Rupert Ferdinands
- Full name: Rupert William Ferdinands
- Country (sports): Ceylon
- Born: 23 April 1936 (age 90) Ceylon

Singles
- Career titles: 8

= Rupert Ferdinands =

Ceylon tennis player

Rupert Ferdinands (born 23 April 1936) is a former tennis player from Ceylon (now Sri Lanka).

==Career==
Ferdinands was born in 1936 and educated at St. Thomas' College, Mount Lavinia. He graduated with a BsC from University of Ceylon. He then joined the Ceylon Brewery Nuwara Eliya. Aged 17 he was part of Ceylon's first Davis Cup squad to play Holland in 1953 (though was not selected to play his first match until 1956). He played some tournaments in England in 1953 and received coaching from Fred Perry.
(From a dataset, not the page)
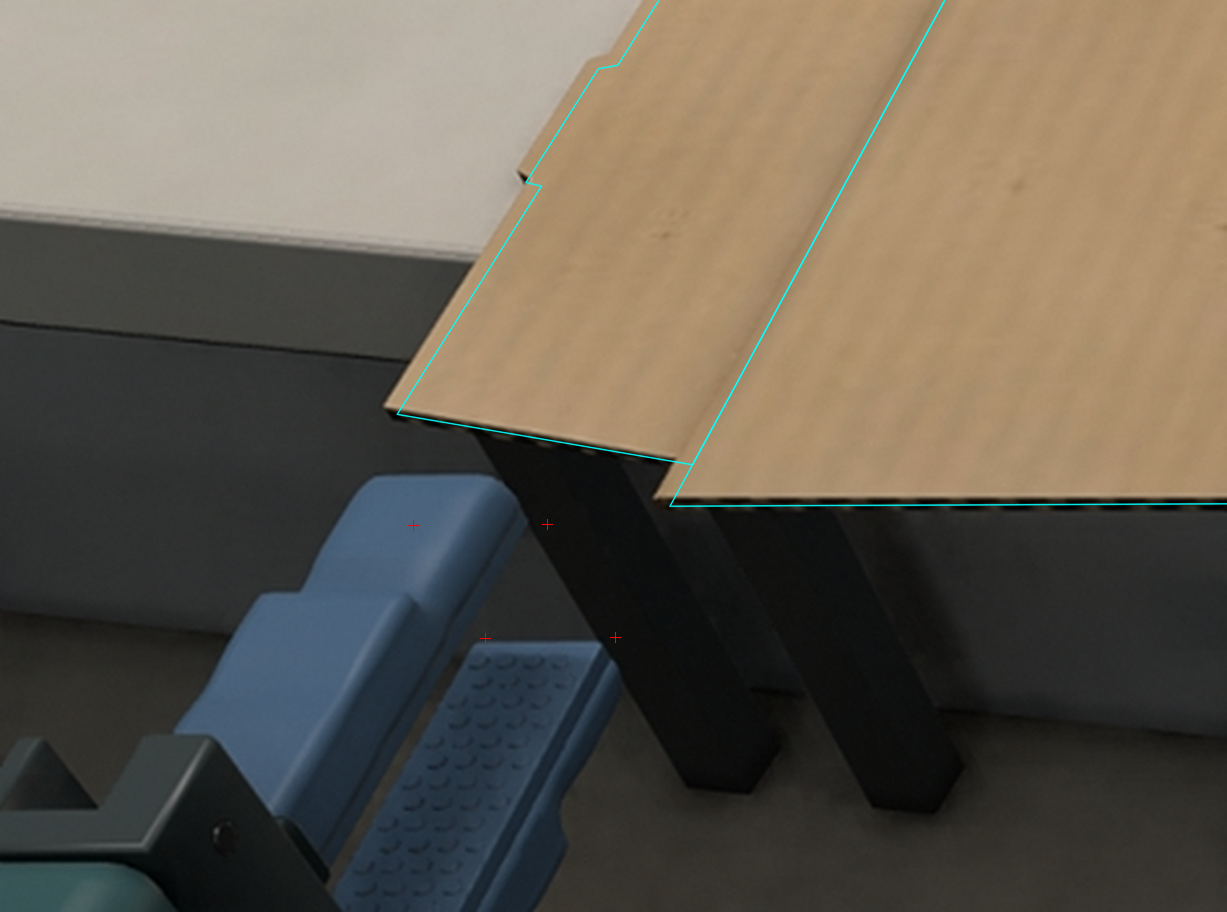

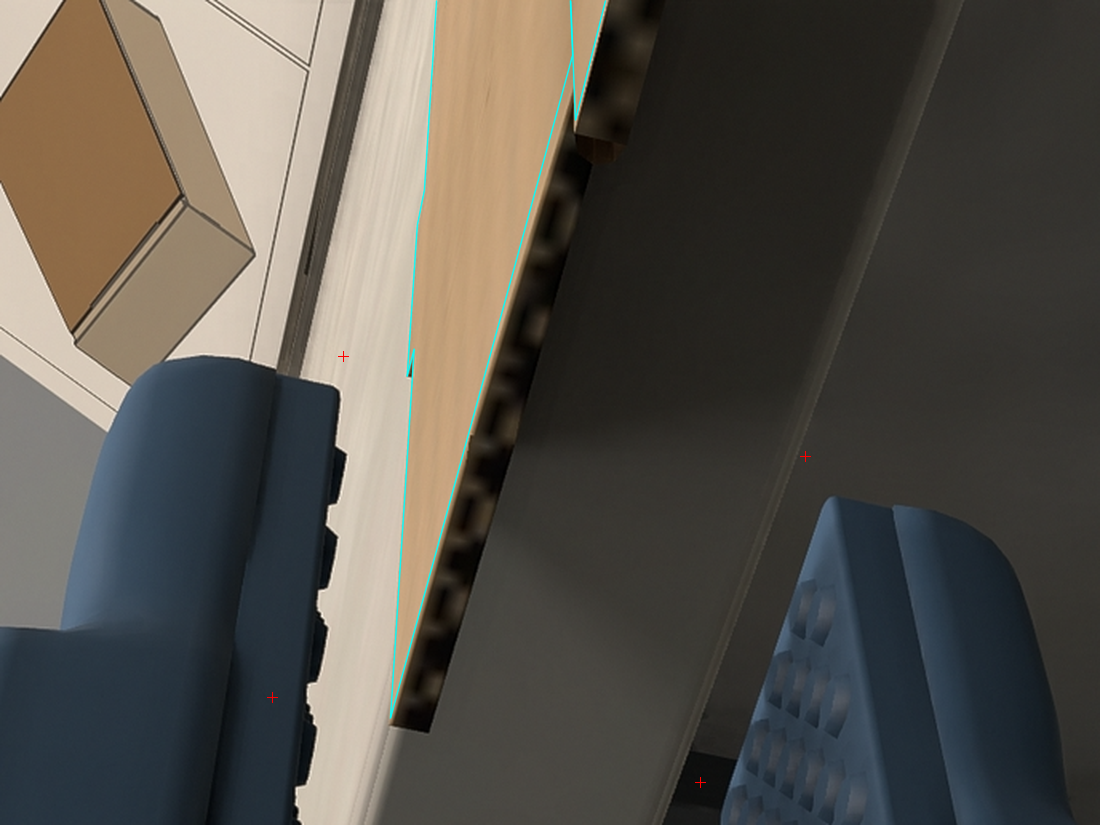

In 1957 he won his first singles title at the Ceylon Championships over Bernard Pinto. He won his second title in 1963 beating Bernard Pinto in five sets. In 1969 he was 2 sets to 1 down in the final against Shambunath Misra, but then "slowed down the tempo of the game" and won in five sets. In 1970 he won the title for the fourth and last time, beating S. N. Misra in the final in four sets.
Ferdinands emigrated to Australia in 1972, where he became a project manager at Standards Australia and was also a tennis coach and umpire. He has a wife and three children.